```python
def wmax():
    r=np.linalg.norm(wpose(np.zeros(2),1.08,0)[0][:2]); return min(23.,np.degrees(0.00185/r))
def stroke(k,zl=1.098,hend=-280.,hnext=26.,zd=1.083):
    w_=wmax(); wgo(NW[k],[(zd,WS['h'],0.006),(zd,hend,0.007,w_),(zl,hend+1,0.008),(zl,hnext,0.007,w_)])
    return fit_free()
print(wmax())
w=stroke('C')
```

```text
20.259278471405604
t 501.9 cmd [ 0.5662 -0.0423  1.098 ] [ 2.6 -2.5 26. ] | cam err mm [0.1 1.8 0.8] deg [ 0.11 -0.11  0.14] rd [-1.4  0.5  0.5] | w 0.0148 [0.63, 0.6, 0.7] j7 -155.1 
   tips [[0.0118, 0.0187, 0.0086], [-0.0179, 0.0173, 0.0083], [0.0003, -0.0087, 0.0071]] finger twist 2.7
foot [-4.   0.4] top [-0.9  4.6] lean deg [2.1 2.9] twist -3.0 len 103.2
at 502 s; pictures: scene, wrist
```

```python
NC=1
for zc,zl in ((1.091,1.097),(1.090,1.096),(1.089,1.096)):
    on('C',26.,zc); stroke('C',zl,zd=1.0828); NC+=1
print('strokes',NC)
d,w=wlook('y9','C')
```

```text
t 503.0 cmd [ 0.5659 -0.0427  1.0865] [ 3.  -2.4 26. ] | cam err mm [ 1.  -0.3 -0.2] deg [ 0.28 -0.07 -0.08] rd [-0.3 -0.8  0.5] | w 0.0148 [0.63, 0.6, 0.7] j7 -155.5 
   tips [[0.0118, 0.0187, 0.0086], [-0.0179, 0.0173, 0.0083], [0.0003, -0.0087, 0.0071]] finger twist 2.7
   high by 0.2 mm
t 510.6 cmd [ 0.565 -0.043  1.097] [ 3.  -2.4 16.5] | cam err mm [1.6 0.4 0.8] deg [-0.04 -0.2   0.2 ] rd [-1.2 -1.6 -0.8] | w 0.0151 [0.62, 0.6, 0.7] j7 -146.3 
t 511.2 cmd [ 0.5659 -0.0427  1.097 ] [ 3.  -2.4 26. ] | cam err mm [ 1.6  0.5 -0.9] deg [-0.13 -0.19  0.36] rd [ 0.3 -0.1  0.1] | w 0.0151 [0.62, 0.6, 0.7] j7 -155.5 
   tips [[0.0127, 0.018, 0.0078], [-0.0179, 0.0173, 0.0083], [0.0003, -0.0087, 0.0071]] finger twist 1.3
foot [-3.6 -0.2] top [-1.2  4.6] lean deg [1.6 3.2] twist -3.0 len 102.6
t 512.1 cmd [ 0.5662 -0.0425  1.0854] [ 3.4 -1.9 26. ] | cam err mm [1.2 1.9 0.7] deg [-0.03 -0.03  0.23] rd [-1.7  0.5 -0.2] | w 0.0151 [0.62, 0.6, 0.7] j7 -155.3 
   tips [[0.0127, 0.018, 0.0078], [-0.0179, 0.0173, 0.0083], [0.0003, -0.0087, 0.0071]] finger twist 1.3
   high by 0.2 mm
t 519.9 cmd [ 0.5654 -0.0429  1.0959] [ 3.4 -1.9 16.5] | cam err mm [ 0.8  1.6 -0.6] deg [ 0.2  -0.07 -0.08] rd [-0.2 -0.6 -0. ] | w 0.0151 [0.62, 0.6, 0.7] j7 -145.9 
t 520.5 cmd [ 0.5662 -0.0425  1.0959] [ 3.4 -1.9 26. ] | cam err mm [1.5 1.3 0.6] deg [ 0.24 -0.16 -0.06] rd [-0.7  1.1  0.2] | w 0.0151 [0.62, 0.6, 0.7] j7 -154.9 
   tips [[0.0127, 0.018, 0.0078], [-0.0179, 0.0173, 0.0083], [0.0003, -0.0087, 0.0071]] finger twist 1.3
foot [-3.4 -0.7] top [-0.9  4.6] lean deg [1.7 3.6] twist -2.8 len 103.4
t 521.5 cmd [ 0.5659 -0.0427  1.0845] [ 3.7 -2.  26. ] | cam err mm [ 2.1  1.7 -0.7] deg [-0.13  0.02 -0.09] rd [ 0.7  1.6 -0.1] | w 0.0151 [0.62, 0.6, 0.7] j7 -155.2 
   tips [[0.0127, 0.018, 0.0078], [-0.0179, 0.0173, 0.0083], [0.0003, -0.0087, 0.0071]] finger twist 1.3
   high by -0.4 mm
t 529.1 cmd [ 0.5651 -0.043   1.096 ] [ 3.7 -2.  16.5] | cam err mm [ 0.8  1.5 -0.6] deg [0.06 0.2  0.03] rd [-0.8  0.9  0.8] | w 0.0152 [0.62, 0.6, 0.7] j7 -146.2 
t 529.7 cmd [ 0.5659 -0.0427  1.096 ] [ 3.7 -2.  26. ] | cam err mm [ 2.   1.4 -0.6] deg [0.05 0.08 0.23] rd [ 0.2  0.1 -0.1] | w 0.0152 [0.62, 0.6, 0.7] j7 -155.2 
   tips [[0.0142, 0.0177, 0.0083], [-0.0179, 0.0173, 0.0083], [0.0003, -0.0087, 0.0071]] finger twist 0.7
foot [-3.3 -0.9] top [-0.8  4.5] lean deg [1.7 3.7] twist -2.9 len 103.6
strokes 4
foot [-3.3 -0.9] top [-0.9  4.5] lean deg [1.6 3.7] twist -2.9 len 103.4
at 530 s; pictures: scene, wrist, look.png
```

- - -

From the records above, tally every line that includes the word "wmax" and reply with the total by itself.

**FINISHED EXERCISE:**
3